This week I had to make parts of OpenBSC work with TCH/H and use AMR. This work is needed for On Waves and when I say parts I mean the strict BSC subset of OpenBSC (in contrast to make the MSC code we have work as well).
The first part is to make TCH/H work and that was easy as LaF0rge did almost everything to make it work. You have to change the OpenBSC configuration to use TCH/H instead of TCH/F for the given timeslots. The next thing was to make channel assignment work. The Mobile Station (MS) comes on the Random Access Channel (RACH) and is asking for a channel and gives a random number (so it can identify the response). Now depending on a global indicator (NECI) the MS will ask for different channels.
So the next step was to add a NECI configuration to our VTY configuration code and then change the code that decodes the channel request to know about the NECI and pick the right channel. On top of that a small hack to assign a TCH/H in case of a MS requesting "any" channel as part of paging.

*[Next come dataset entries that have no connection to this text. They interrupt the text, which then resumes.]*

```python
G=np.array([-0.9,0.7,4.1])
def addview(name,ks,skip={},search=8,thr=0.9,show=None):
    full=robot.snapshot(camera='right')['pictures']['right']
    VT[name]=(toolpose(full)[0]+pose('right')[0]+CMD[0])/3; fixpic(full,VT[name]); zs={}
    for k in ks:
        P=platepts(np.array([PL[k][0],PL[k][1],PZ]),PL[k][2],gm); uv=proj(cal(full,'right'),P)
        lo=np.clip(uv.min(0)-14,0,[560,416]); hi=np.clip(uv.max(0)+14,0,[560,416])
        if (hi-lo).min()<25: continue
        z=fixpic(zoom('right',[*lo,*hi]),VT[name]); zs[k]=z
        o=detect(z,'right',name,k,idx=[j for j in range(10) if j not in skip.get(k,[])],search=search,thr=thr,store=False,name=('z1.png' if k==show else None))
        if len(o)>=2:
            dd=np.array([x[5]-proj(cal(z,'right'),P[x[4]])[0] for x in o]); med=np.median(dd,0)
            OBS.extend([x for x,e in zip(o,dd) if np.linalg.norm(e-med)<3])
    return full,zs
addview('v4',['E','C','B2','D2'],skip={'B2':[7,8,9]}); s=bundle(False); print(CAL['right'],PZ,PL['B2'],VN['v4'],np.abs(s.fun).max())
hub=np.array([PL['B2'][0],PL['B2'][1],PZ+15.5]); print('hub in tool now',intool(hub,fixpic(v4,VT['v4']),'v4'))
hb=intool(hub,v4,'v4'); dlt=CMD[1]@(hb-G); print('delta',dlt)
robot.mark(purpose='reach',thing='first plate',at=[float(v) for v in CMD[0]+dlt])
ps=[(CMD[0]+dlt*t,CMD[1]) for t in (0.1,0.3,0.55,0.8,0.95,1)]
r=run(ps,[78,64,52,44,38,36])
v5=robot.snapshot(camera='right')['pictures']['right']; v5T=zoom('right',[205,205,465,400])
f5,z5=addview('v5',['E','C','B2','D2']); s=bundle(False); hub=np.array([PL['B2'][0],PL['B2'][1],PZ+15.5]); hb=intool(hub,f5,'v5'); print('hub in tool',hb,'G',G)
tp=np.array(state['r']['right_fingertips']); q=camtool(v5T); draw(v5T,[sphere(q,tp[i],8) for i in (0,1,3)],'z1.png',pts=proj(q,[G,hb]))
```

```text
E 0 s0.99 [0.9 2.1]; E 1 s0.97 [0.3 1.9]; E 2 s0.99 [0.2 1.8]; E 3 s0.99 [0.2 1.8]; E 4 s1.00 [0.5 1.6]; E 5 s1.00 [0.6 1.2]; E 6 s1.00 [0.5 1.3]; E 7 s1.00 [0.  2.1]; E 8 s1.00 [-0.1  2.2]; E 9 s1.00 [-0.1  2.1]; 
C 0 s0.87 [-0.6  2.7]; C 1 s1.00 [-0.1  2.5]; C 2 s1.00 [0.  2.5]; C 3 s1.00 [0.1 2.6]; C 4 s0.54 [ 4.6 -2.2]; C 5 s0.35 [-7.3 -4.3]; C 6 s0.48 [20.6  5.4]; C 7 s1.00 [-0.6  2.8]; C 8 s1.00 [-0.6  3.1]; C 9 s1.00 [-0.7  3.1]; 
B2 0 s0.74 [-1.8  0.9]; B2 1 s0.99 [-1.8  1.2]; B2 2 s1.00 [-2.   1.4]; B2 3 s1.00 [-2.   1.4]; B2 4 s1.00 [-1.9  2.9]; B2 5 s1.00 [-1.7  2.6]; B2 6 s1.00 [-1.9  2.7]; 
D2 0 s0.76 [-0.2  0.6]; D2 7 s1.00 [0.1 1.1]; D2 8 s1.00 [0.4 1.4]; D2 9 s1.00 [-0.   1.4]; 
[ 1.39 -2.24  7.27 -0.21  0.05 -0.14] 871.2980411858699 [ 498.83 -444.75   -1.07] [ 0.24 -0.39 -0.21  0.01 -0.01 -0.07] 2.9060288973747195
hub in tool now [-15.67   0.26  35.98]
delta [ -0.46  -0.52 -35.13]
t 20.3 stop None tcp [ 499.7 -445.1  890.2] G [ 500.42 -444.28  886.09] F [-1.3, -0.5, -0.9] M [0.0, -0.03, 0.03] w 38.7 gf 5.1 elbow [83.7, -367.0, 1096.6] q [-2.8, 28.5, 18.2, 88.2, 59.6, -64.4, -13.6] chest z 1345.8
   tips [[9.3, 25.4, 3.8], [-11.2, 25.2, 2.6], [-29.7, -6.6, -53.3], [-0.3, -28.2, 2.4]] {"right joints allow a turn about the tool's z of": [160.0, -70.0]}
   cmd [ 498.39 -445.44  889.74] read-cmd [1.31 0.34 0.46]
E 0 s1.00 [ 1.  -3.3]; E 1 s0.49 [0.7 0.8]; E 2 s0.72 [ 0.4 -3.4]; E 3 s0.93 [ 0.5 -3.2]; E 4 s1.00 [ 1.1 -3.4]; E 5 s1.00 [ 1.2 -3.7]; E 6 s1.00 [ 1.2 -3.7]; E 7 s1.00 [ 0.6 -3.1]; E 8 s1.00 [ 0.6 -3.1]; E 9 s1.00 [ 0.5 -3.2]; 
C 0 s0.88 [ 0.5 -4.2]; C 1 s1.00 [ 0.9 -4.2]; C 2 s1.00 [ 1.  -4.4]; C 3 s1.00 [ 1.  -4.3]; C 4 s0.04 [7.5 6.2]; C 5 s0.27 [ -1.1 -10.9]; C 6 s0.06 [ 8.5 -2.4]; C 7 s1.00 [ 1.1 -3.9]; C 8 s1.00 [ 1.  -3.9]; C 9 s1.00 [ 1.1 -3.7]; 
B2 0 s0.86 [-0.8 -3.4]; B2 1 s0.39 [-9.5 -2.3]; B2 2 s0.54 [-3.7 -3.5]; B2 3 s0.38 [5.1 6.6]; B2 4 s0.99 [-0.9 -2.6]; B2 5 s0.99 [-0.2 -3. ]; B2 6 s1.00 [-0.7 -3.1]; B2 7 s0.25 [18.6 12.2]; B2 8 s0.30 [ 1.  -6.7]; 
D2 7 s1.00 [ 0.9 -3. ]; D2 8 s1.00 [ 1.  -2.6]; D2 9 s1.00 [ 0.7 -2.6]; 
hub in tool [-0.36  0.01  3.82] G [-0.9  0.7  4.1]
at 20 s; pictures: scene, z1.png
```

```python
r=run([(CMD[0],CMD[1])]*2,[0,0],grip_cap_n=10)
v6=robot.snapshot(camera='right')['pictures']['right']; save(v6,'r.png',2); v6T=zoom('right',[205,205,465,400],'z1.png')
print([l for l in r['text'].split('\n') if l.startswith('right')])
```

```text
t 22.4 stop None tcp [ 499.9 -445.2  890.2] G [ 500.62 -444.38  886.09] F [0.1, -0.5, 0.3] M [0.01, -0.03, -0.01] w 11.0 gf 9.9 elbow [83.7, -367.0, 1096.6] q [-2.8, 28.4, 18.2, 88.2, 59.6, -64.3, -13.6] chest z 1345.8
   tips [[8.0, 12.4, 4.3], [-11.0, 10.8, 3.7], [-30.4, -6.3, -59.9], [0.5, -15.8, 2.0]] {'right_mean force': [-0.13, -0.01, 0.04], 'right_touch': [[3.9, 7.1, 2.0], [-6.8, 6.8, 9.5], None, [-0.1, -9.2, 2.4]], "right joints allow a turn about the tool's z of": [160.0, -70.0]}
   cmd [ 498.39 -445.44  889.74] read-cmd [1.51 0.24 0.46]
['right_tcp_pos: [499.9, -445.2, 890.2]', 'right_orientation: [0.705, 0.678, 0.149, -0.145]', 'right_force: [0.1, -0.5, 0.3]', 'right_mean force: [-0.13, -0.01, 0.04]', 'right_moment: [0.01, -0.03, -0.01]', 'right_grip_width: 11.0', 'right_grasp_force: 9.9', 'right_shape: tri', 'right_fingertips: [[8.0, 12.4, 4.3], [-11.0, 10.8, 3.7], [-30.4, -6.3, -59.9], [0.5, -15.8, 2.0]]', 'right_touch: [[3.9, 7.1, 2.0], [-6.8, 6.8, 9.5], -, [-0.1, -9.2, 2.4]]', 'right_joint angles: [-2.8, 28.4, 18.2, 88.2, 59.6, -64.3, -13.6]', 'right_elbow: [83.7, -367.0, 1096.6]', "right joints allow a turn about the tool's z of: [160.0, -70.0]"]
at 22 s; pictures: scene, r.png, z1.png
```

Now that TCH/H should work one has to focus on the speech. GSM 08.08 and GSM 04.08 have different enums for speech. GSM 08.08 is differenting speech version 1,2,3 for full and half rate totalling in six different values, for GSM 04.08 there is a TCH mode that includes speech version 1,2,3, various data modes and signalling (but no differentation full/half rate channel). After getting this right and selecting speech version 3 it still didn't work. It turned out that one has to fillout the optional Multirate Configuration when one is using speech version 3. This multi rate configuration needs to be present in the GSM 04.08 RR Assignment Command, Modify Channel but also in the RSL messages for Modify Request and Channel Assignment.
After this AMR on a TCH/H should work (when the BTS is supporting it too). The next step for someone else is to make the MSC code in OpenBSC work with TCH/H and other audio codecs. This would require to stop to ask for a TCH/F, change the channel requested decoding again..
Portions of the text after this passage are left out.